In practice, market, investment environment faced by the existence of a wide range of uncertainty and competitive, the project's cash flow is not as investors predicted, is in stone. Over time When investors get new information, some uncertainty related to the project will gradually be resolved. Decisions on investment projects, investors will face a variety of options, rather than under the traditional analysis simply accept or reject the project investment, and real options model should be applied to business investment decisions, even in a single project for the needs of multi-stage investment projects, the implementation of the investment decision-making process, decision makers need to take different combinations of real options.


References:
[1] Jonathan Mans: <<real options analysis>>, China Renmin University Press, 2004.

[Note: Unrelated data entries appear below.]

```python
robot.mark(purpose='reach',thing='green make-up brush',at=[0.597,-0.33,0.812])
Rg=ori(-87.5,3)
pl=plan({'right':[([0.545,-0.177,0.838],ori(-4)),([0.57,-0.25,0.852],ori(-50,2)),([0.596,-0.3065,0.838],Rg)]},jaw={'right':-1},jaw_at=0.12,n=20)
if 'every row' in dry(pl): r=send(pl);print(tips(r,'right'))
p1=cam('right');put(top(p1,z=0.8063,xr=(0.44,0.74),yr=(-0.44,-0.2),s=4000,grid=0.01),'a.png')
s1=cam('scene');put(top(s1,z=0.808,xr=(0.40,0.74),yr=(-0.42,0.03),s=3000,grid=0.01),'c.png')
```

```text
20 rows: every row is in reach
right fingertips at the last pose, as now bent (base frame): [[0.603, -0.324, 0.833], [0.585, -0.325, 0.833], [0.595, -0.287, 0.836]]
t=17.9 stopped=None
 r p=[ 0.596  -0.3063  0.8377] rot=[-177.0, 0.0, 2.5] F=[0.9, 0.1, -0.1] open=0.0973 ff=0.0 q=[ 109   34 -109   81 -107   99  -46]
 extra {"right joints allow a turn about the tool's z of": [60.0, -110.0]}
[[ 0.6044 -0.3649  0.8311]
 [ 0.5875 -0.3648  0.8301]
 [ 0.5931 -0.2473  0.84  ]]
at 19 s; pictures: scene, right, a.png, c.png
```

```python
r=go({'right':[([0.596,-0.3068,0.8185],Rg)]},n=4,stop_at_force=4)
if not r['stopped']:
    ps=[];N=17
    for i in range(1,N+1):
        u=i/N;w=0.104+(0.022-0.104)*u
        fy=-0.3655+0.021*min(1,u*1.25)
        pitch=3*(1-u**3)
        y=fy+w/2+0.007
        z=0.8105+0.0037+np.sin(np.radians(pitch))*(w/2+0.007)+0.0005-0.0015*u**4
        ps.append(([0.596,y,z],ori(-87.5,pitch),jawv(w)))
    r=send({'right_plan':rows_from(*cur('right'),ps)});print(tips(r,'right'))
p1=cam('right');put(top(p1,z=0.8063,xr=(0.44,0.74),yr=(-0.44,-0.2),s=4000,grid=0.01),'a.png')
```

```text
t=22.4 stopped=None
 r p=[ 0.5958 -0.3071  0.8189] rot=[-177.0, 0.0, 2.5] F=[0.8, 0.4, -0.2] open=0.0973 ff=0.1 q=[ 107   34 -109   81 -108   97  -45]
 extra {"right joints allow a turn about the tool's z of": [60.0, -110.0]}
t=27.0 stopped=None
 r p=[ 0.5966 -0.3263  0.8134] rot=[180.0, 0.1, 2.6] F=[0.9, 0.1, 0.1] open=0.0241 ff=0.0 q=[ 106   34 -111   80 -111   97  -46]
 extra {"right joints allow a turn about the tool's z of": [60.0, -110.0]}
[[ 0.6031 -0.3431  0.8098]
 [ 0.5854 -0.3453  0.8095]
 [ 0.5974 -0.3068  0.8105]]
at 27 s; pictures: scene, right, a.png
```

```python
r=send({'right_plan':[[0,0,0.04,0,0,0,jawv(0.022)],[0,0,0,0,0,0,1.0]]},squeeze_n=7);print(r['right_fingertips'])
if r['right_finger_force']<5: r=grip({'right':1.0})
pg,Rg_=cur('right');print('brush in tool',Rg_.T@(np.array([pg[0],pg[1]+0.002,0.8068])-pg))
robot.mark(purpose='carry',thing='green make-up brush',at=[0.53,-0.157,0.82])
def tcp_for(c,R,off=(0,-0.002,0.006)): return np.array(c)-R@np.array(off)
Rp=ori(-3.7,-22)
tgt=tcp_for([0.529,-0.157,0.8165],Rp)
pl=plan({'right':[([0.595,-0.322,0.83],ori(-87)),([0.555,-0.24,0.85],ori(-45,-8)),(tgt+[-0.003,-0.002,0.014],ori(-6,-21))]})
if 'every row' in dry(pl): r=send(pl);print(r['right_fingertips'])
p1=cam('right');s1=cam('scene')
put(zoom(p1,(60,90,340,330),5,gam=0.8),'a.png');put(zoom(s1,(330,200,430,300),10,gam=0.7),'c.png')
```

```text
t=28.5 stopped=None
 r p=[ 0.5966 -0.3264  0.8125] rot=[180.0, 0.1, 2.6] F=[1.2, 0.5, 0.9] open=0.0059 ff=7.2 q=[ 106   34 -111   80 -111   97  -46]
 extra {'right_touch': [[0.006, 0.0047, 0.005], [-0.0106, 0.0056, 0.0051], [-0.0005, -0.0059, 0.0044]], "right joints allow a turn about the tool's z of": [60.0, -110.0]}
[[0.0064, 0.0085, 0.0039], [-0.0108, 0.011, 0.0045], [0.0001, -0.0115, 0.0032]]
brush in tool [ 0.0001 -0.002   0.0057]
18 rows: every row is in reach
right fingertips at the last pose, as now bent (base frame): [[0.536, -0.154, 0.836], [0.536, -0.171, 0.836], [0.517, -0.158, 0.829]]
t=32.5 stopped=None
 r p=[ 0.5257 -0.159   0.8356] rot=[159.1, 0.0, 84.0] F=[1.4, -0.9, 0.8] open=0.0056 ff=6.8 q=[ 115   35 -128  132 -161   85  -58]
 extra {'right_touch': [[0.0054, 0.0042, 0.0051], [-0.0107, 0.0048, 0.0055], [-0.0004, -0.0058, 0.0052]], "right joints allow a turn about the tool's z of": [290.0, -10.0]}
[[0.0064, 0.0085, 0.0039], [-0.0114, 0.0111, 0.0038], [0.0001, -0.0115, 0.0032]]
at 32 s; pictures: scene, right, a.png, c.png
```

[2] Yu Hongliang: <<financial options and real options - comparison and applications>> Shanghai Finance University Press, 2003 edition.

[3] Yang Chunpeng: <<real options and its applications>> Fudan University Press, 2003.

[4] George wear, etc., Ying Shi translation: "Wharton on managing emerging technologies>>, China Press, 2002.

[5] James Van Horn, etc., Guo Hao, etc. Translation: <<Modern Enterprise Financial Management>> Economic Science Press, 1998.

[6] Myers S.. Finance Theory and Financial Stratery. Interfaces, 1984.

[7] Dixit A. and R. Pindyck. Investment under Uncertainty, Princeton University Press, 1994.